Dr Jaishankar is also a petty man. In a statement crafted for his domestic audience, he said that “as a foreign minister of an SCO member state, Mr Bhutto-Zardari was treated accordingly,” then added: “As a promoter, justifier and spokesperson of a terrorism industry which is the mainstay of Pakistan, his positions were called out, including at the SCO meetings itself.”

It may have made Dr Jaishankar ‘a hero in his own mind’, but as the host at a multilateral moot, it was an unbecoming swipe at a smaller neighbour by a giant nation, within whom hides an insecure pygmy. Inevitably, his remarks reduced the tenor of the high-level SCO gathering to the level of another Saarc boxing bout.

The SCO member countries (which include China and Russia), like the Saarc states, must have been disappointed to find themselves participating in multilateral meetings that degenerate every time into a custody battle over Jammu & Kashmir.

Whom can the public turn to for relief from the current idiocy?

FM Bilawal’s visit was a first in many ways: his first to India; the first by a Pakistani foreign minister in 12 years; and the first by a Bhutto after his grandfather’s trip to Shimla in 1972. It could have been an opportunity for side-door diplomacy, for noiseless bridge-building between two countries.

He could have spoken of his mother’s gracious welcome as hostess to PM Rajiv Gandhi and Smt Sonia Gandhi in July 1989 in Islamabad. He chose to make only one allusion to his mother, when he referred to her as herself being a victim of terrorism. Tactfully, he refrained from mentioning that both Rajiv Gandhi and his mother Smt Indira Gandhi had been casualties of Indian home-grown terrorism.

This year, at Goa, power watchers noticed that the Russian Foreign Minister S. Lavrov met FM Bilawal Bhutto-Zardari with exaggerated cordiality, while the Chinese maintained a diplomatic reticence. Since the 1960s, after FM Zulfikar Ali Bhutto’s tilt towards China, everyone knows whose side they remain on.

Anyone with eyes can see through Asif Zardari’s strategy to make Bilawal serve his apprenticeship through the Foreign Office before aspiring to a higher position. That was the route used by his grandfather Zulfikar Ali Bhutto and, for a briefer period, by Benazir Bhutto. Both in time graduated to the prime ministership.

When will Bilawal reach the top of that ‘greasy pole’? In the present mayhem in Islamabad, that is anyone’s guess, except Asif Zardari’s. He is adept at snatching victory from the jaws of another’s defeat.

In a few days, the sacred deadline of May 14 for the holding of provincial elections will have passed. No one knows when elections will be held, and even if they are, how workable or stable their outcome will be.

Parliament continues to be locked in a ba­­ttle with the Supreme Court over supre­macy. The political parties cannot stop cla­wing at each other. And now, the Pakistan Army has entered the fray with an unprecedented challenge to the leader of a political party.

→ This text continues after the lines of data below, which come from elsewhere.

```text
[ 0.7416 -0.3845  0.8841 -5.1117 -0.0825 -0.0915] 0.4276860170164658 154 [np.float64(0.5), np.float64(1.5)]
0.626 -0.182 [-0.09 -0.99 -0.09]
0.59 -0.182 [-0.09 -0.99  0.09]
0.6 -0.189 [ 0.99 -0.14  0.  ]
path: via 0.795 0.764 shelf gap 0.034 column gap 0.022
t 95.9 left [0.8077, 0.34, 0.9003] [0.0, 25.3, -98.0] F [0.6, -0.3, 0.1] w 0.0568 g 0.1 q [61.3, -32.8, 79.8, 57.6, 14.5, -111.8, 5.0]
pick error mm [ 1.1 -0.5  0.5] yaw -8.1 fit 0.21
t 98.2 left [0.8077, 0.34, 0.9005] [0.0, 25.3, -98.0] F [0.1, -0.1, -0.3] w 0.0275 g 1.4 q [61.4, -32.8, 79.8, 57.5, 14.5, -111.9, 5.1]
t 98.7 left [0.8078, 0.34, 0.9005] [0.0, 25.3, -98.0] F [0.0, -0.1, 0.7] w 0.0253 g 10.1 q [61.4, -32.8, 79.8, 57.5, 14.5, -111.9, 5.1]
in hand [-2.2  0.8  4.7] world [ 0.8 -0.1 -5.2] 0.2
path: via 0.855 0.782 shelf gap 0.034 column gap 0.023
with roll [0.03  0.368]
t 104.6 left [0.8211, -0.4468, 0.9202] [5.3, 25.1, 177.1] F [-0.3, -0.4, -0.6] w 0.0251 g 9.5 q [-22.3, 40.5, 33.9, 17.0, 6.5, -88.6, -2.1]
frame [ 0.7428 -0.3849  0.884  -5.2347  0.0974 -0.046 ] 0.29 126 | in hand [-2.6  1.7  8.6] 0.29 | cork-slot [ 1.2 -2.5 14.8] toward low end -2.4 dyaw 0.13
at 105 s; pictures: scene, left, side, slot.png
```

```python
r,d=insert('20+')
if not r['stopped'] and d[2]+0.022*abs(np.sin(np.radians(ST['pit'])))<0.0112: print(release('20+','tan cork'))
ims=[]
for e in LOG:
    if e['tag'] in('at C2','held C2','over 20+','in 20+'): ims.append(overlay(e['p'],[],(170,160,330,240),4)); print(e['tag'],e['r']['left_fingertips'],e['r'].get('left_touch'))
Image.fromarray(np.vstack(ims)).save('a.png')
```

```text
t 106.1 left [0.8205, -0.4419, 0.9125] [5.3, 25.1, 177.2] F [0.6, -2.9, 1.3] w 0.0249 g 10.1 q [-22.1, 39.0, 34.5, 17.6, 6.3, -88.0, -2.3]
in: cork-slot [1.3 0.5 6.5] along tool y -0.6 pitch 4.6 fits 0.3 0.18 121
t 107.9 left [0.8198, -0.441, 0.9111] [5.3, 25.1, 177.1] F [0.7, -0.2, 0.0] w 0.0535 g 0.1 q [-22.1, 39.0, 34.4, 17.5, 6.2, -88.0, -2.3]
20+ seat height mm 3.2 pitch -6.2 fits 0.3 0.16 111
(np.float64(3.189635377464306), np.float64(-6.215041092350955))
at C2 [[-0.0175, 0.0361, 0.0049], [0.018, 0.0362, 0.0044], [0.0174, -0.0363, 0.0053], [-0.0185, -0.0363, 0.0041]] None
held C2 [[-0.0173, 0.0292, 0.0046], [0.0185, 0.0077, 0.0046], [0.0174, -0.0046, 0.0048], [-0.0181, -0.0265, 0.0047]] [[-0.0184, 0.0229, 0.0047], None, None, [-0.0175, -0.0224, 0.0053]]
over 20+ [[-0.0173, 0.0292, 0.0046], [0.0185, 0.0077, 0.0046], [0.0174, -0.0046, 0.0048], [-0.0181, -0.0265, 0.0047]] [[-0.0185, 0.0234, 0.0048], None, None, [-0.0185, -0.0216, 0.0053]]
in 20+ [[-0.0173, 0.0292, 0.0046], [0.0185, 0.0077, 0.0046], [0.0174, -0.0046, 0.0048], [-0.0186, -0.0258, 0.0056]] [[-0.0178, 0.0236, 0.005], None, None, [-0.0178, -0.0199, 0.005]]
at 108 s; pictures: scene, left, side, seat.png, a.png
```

The ISPR explicitly warned PTI leader Imran Khan in words that even Dr Jaishankar might have thought over twice before uttering. It advised “the political leader concerned to make a recourse to legal avenues and stop making false allegations.” Failing that, “the institution reserves the right to take legal course of action against patently false and mala fide statements and propaganda.”

Imran Khan retorted that his accusations targeted individuals, not the institution per se. This clarification was not nearly enou­­g­­h. Orders were issu­­ed, presumably at the highest level within the powers that be and are, to arrest Imran Khan. On May 9, the Pakistani public witnessed for the umpteenth time the unedifying spectacle of yet another political leader being manhandled into a Black Maria for incarceration.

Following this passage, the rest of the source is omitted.